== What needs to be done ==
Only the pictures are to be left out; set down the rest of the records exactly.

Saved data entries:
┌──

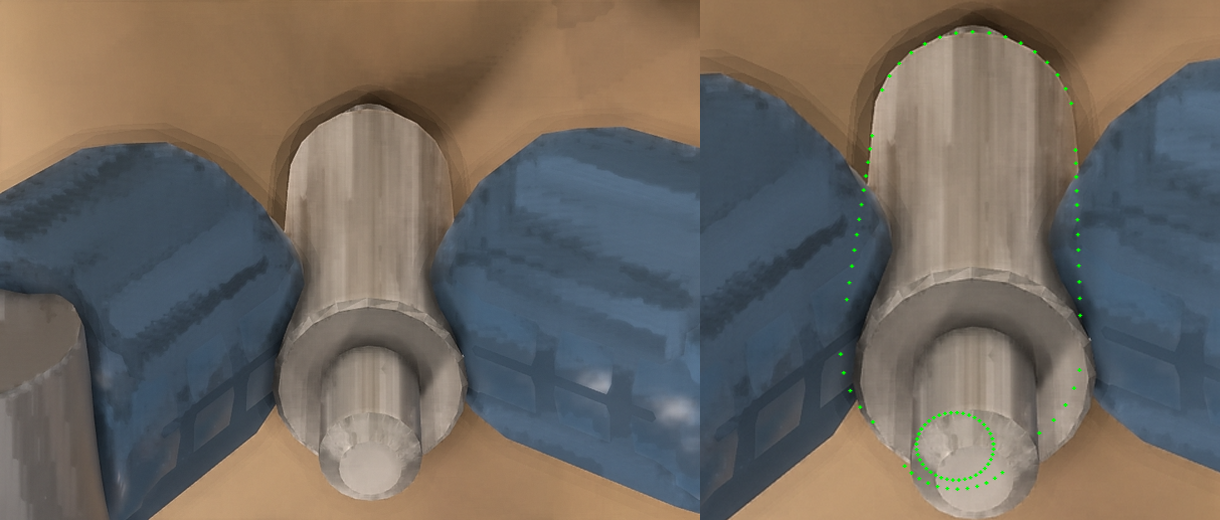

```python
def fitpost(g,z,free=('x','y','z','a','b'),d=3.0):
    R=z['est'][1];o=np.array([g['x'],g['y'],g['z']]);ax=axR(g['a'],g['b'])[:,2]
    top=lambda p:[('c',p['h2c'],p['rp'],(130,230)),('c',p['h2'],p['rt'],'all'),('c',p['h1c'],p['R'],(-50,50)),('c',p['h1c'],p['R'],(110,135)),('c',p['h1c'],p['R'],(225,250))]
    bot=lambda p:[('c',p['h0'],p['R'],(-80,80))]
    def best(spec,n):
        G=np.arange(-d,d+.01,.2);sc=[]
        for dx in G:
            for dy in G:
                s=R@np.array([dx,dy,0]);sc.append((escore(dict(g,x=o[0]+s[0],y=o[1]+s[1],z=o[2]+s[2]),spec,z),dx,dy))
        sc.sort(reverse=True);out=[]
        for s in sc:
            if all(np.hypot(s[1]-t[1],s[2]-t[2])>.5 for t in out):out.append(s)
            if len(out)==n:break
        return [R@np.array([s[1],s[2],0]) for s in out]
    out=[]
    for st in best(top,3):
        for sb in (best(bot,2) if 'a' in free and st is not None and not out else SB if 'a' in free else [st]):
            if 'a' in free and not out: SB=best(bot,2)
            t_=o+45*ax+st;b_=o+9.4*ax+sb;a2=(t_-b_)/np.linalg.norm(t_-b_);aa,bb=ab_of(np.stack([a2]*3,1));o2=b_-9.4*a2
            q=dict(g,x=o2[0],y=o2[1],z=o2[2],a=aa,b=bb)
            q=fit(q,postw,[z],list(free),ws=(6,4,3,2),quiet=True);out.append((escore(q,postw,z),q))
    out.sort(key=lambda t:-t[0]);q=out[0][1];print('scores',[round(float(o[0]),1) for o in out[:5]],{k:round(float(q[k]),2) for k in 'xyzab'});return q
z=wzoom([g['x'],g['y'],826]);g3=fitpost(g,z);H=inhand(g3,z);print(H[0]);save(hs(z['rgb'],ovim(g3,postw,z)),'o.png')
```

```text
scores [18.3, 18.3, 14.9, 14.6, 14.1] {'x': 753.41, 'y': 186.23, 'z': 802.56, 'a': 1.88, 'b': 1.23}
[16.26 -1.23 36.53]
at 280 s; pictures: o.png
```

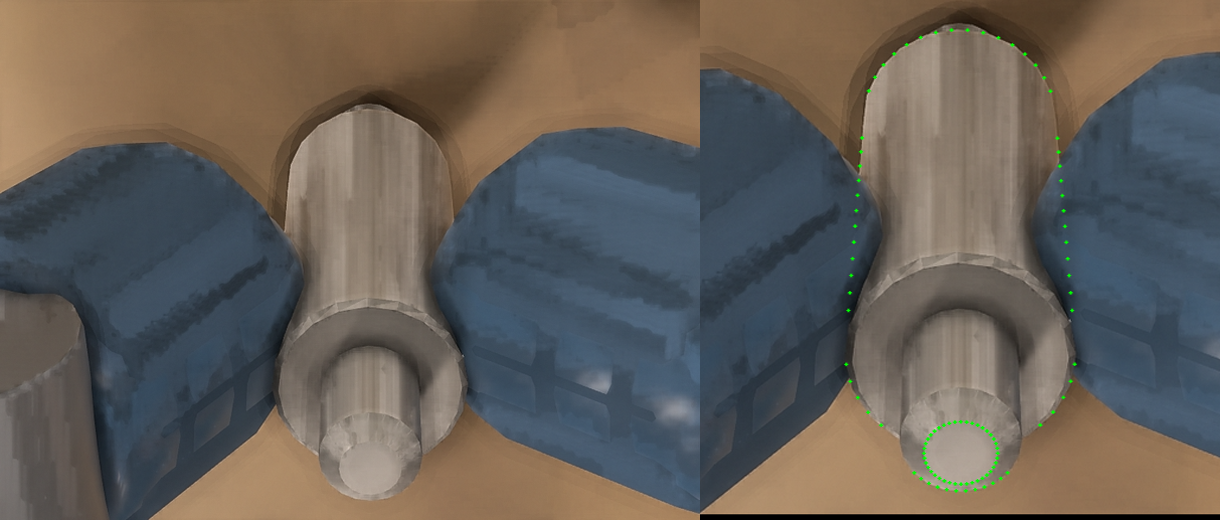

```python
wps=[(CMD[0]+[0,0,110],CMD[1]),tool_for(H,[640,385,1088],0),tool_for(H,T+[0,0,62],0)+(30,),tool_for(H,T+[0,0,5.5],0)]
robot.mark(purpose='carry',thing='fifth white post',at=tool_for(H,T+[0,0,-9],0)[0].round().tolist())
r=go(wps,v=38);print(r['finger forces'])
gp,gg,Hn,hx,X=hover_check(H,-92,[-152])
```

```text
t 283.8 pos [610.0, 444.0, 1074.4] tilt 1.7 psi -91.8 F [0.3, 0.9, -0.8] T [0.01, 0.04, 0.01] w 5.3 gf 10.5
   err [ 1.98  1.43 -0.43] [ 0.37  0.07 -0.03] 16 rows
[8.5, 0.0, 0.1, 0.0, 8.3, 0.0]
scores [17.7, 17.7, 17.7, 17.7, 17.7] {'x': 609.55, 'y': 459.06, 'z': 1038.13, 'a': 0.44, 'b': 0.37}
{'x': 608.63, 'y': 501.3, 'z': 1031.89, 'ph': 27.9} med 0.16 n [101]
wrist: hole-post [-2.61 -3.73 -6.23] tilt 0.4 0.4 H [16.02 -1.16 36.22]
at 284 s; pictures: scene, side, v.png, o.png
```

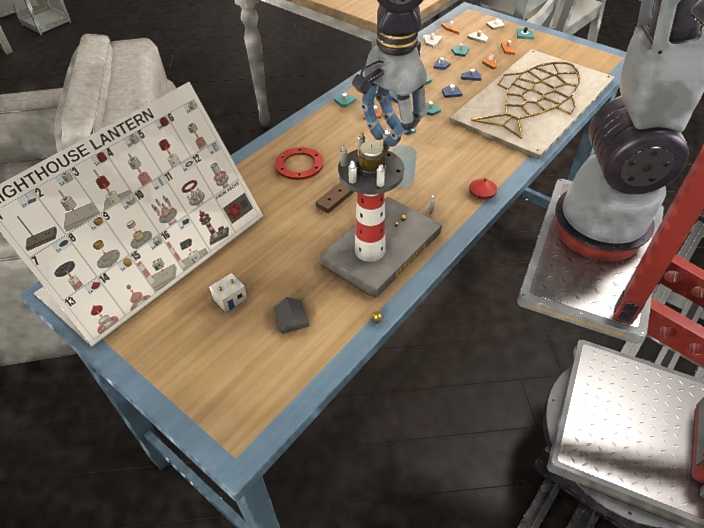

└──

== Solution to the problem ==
```python
def fitpost(g,z,free=('x','y','z','a','b'),d=3.0):
    R=z['est'][1];o=np.array([g['x'],g['y'],g['z']]);ax=axR(g['a'],g['b'])[:,2]
    top=lambda p:[('c',p['h2c'],p['rp'],(130,230)),('c',p['h2'],p['rt'],'all'),('c',p['h1c'],p['R'],(-50,50)),('c',p['h1c'],p['R'],(110,135)),('c',p['h1c'],p['R'],(225,250))]
    bot=lambda p:[('c',p['h0'],p['R'],(-80,80))]
    def best(spec,n):
        G=np.arange(-d,d+.01,.2);sc=[]
        for dx in G:
            for dy in G:
                s=R@np.array([dx,dy,0]);sc.append((escore(dict(g,x=o[0]+s[0],y=o[1]+s[1],z=o[2]+s[2]),spec,z),dx,dy))
        sc.sort(reverse=True);out=[]
        for s in sc:
            if all(np.hypot(s[1]-t[1],s[2]-t[2])>.5 for t in out):out.append(s)
            if len(out)==n:break
        return [R@np.array([s[1],s[2],0]) for s in out]
    out=[]
    for st in best(top,3):
        for sb in (best(bot,2) if 'a' in free and st is not None and not out else SB if 'a' in free else [st]):
            if 'a' in free and not out: SB=best(bot,2)
            t_=o+45*ax+st;b_=o+9.4*ax+sb;a2=(t_-b_)/np.linalg.norm(t_-b_);aa,bb=ab_of(np.stack([a2]*3,1));o2=b_-9.4*a2
            q=dict(g,x=o2[0],y=o2[1],z=o2[2],a=aa,b=bb)
            q=fit(q,postw,[z],list(free),ws=(6,4,3,2),quiet=True);out.append((escore(q,postw,z),q))
    out.sort(key=lambda t:-t[0]);q=out[0][1];print('scores',[round(float(o[0]),1) for o in out[:5]],{k:round(float(q[k]),2) for k in 'xyzab'});return q
z=wzoom([g['x'],g['y'],826]);g3=fitpost(g,z);H=inhand(g3,z);print(H[0]);save(hs(z['rgb'],ovim(g3,postw,z)),'o.png')
```

```text
scores [18.3, 18.3, 14.9, 14.6, 14.1] {'x': 753.41, 'y': 186.23, 'z': 802.56, 'a': 1.88, 'b': 1.23}
[16.26 -1.23 36.53]
at 280 s; pictures: o.png
```


```python
wps=[(CMD[0]+[0,0,110],CMD[1]),tool_for(H,[640,385,1088],0),tool_for(H,T+[0,0,62],0)+(30,),tool_for(H,T+[0,0,5.5],0)]
robot.mark(purpose='carry',thing='fifth white post',at=tool_for(H,T+[0,0,-9],0)[0].round().tolist())
r=go(wps,v=38);print(r['finger forces'])
gp,gg,Hn,hx,X=hover_check(H,-92,[-152])
```

```text
t 283.8 pos [610.0, 444.0, 1074.4] tilt 1.7 psi -91.8 F [0.3, 0.9, -0.8] T [0.01, 0.04, 0.01] w 5.3 gf 10.5
   err [ 1.98  1.43 -0.43] [ 0.37  0.07 -0.03] 16 rows
[8.5, 0.0, 0.1, 0.0, 8.3, 0.0]
scores [17.7, 17.7, 17.7, 17.7, 17.7] {'x': 609.55, 'y': 459.06, 'z': 1038.13, 'a': 0.44, 'b': 0.37}
{'x': 608.63, 'y': 501.3, 'z': 1031.89, 'ph': 27.9} med 0.16 n [101]
wrist: hole-post [-2.61 -3.73 -6.23] tilt 0.4 0.4 H [16.02 -1.16 36.22]
at 284 s; pictures: scene, side, v.png, o.png
```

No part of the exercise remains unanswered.